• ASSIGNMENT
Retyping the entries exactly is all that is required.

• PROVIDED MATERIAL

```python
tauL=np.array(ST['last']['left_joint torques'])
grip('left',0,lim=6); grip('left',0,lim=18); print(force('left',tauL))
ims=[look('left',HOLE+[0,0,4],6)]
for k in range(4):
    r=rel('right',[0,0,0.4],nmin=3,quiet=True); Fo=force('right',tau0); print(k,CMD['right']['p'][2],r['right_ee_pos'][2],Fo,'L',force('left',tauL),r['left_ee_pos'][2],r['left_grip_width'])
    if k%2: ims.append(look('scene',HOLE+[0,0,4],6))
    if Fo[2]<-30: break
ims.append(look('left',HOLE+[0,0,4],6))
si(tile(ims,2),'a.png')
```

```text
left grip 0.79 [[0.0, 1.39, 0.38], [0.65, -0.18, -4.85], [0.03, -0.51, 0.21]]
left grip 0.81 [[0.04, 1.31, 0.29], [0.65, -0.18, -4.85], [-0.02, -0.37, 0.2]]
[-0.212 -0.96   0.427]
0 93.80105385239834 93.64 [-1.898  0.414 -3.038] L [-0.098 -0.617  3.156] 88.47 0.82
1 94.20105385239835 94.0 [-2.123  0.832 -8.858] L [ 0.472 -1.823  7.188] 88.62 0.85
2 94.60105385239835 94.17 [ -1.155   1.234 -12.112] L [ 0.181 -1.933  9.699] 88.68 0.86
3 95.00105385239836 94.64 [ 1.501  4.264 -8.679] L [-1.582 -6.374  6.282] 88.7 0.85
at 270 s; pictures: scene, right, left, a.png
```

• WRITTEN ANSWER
```python
tauL=np.array(ST['last']['left_joint torques'])
grip('left',0,lim=6); grip('left',0,lim=18); print(force('left',tauL))
ims=[look('left',HOLE+[0,0,4],6)]
for k in range(4):
    r=rel('right',[0,0,0.4],nmin=3,quiet=True); Fo=force('right',tau0); print(k,CMD['right']['p'][2],r['right_ee_pos'][2],Fo,'L',force('left',tauL),r['left_ee_pos'][2],r['left_grip_width'])
    if k%2: ims.append(look('scene',HOLE+[0,0,4],6))
    if Fo[2]<-30: break
ims.append(look('left',HOLE+[0,0,4],6))
si(tile(ims,2),'a.png')
```

```text
left grip 0.79 [[0.0, 1.39, 0.38], [0.65, -0.18, -4.85], [0.03, -0.51, 0.21]]
left grip 0.81 [[0.04, 1.31, 0.29], [0.65, -0.18, -4.85], [-0.02, -0.37, 0.2]]
[-0.212 -0.96   0.427]
0 93.80105385239834 93.64 [-1.898  0.414 -3.038] L [-0.098 -0.617  3.156] 88.47 0.82
1 94.20105385239835 94.0 [-2.123  0.832 -8.858] L [ 0.472 -1.823  7.188] 88.62 0.85
2 94.60105385239835 94.17 [ -1.155   1.234 -12.112] L [ 0.181 -1.933  9.699] 88.68 0.86
3 95.00105385239836 94.64 [ 1.501  4.264 -8.679] L [-1.582 -6.374  6.282] 88.7 0.85
at 270 s; pictures: scene, right, left, a.png
```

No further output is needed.